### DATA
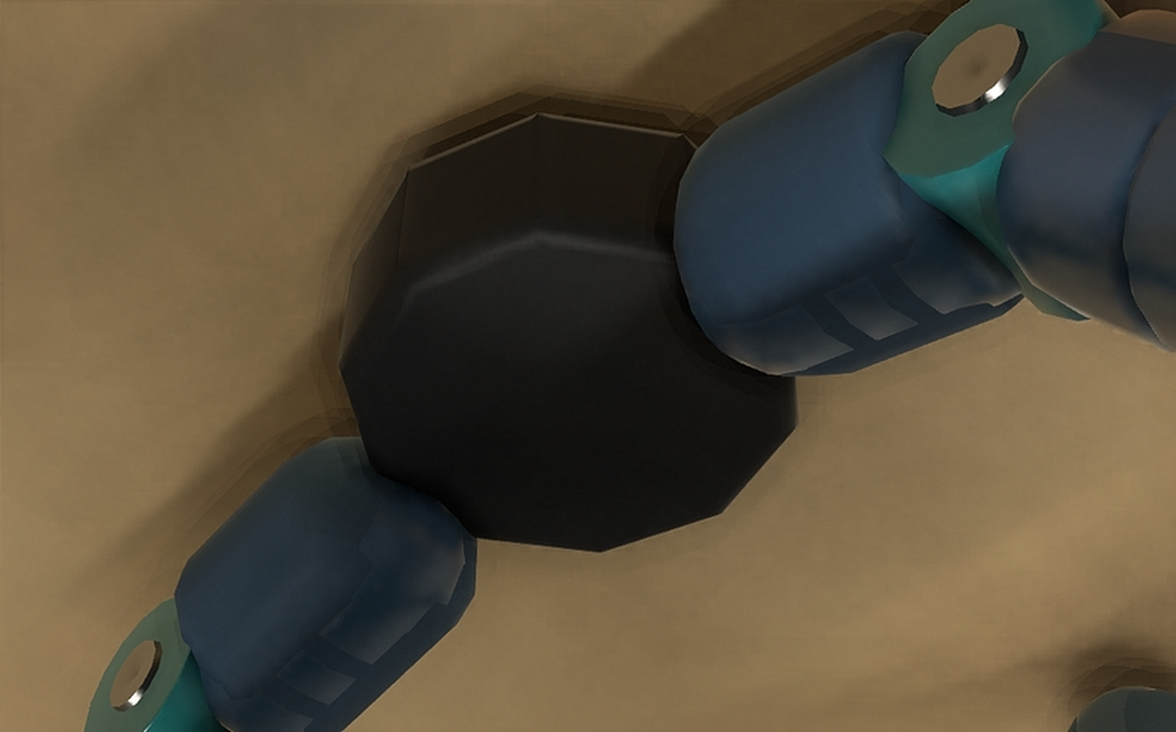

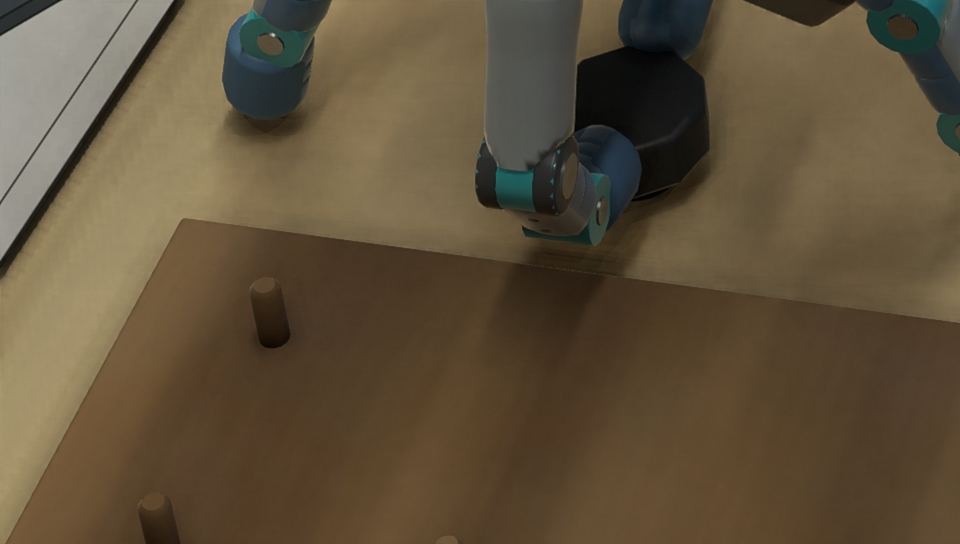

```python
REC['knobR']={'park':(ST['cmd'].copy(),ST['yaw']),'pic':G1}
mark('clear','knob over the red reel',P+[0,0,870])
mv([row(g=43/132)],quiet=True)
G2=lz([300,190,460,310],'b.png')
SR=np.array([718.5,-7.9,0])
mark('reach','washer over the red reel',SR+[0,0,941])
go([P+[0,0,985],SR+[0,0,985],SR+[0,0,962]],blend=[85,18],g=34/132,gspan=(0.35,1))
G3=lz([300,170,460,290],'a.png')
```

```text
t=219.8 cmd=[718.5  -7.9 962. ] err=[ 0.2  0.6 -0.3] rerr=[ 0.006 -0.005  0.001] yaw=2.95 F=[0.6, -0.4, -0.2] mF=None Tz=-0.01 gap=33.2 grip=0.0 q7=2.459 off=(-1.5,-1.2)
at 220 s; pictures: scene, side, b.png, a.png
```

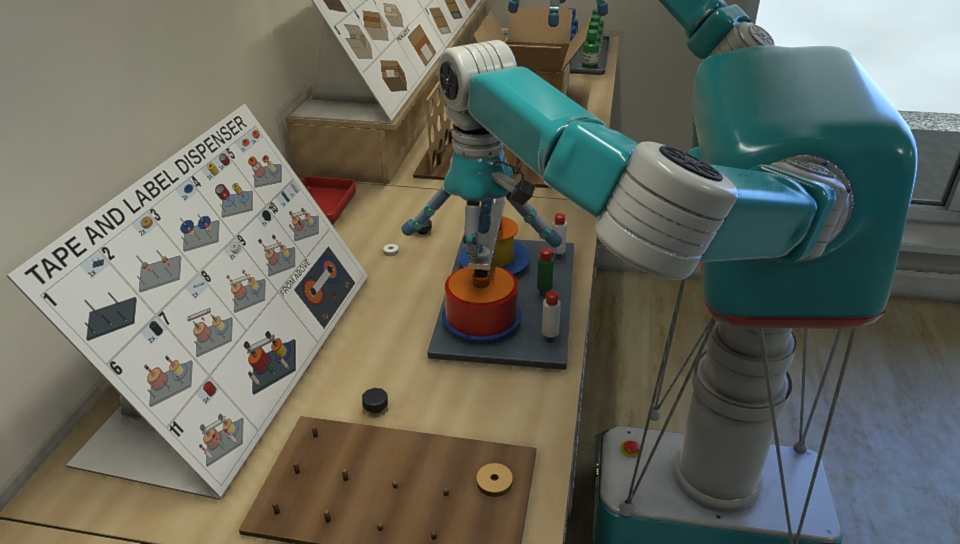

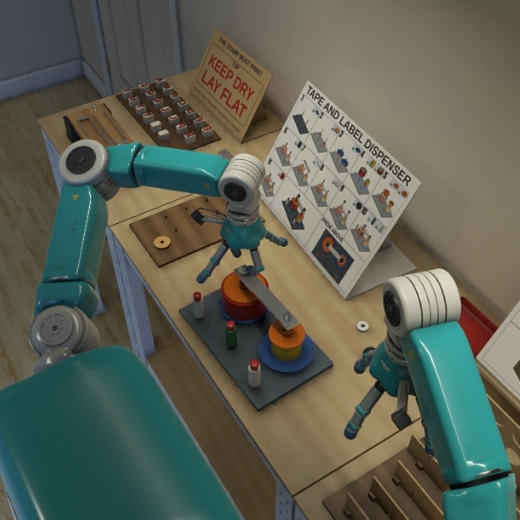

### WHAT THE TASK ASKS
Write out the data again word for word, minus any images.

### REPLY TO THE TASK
```python
REC['knobR']={'park':(ST['cmd'].copy(),ST['yaw']),'pic':G1}
mark('clear','knob over the red reel',P+[0,0,870])
mv([row(g=43/132)],quiet=True)
G2=lz([300,190,460,310],'b.png')
SR=np.array([718.5,-7.9,0])
mark('reach','washer over the red reel',SR+[0,0,941])
go([P+[0,0,985],SR+[0,0,985],SR+[0,0,962]],blend=[85,18],g=34/132,gspan=(0.35,1))
G3=lz([300,170,460,290],'a.png')
```

```text
t=219.8 cmd=[718.5  -7.9 962. ] err=[ 0.2  0.6 -0.3] rerr=[ 0.006 -0.005  0.001] yaw=2.95 F=[0.6, -0.4, -0.2] mF=None Tz=-0.01 gap=33.2 grip=0.0 q7=2.459 off=(-1.5,-1.2)
at 220 s; pictures: scene, side, b.png, a.png
```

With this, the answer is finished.